What is the difference between data, information and knowledge? by David Brannon

The UK Magic scene from a cross cultural perspective by David William Brannon


First congratulations to Cyrus (Cy), Mark and the rest of the Reading crew (notable Ryan) for a good showing at this weekend’s PTQ. Second, a thank you to Becky; EG, Charlie, Jason; MM, the judges and David Turner (for playing Valakut from day one and giving Cyrus more experience than he could ever wish against that deck). Saturday was a great day, even though I did not get to play myself, it was a complete day with Cy winning it for the home team.

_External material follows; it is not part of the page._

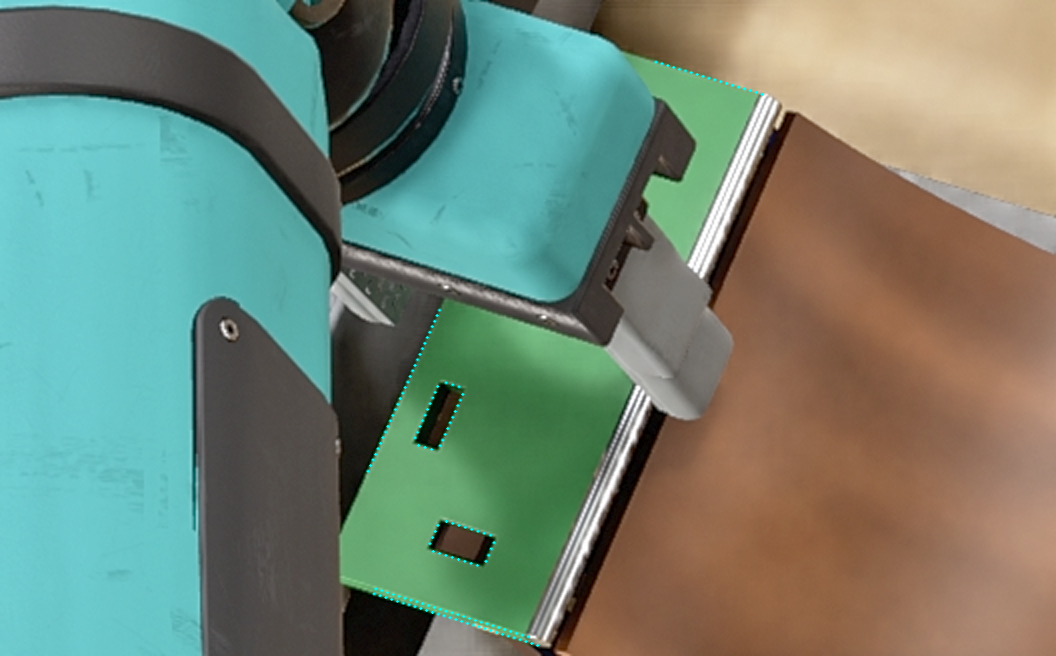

But I would like to highlight a simple sentence that Cy asked, which was probably what eventually booked his seat on the plane to Philadelphia. “Can I keep this hand against Valakut?” Down a game, mulligan to 6, on the play, against what some consider to be the best deck in the format piloted by a decent player in a match that would take him to 5-1. So what went into the question, and why is Cy on a plane to his first PT while some struggle to reach top 8?

In this section I will be exploring, understanding and explaining the skills that might one day allow me to ask “Can I keep this hand against Valakut?”

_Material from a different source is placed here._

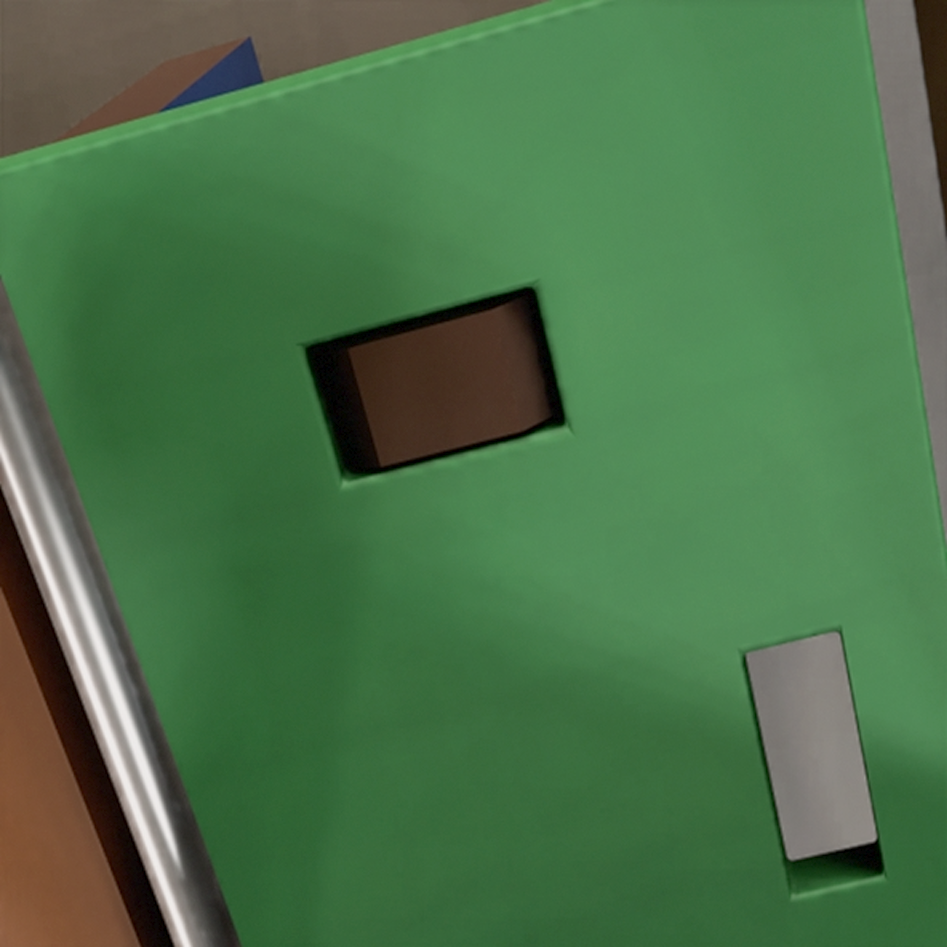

At this point I would like to offer a little phrase “start at the beginning and finish at the end,” a phrase that manages to keep me firmly in line with my PhD. So where to start? Well this reminds me of one of the best Magic articles ever written, Alice in Wonderland, which was published in the Duelist. At its very core Magic the Gathering is nothing other than an individual’s ability to process large amount of data from which to build knowledge. This article’s focus is in appreciating the difference between data, information and knowledge. Only once a player really understands these distinct differences, can they even start on the road to successfully playing the game, winning a tournament and booking their plane ticket.

Data: Signals that the environment sends us. How many cards do I have? How many cards does my opponent have? How many cards are in each other’s libraries? How many lands are in play? How many are untapped? What colour can they produce? Is the spell an instance, sorcery, enchantment, aura, artifact, creature or equipment? What does the card specifically state it does, e.g. is it a may trigger or mandatory? What is the power and toughness of a creature? What are the life totals and how many poison counter does each player have?

Simple maybe, and yet how often do players miss on-board tricks? Forget that a player has 3 rather 2 lands untapped when choosing between Mana Leak and Spell Pierce? Not realize the array of mana types an opponent can access? Not recording life totals and poison? Failing to note how many cards an opponent has or even miss a trigger, even in Pro Tour top 8s? Just recently a friend rammed his golem into mine, forgetting to note that my Splicer was giving it first strike. It was an on board trick, that might have lost him the game, which he would have noticed had he just read the signals. Another example was last year in Nationals, where having clearly tapped my creatures, an opponent miscounted and did not see that I had attacked with more creatures than he was blocking.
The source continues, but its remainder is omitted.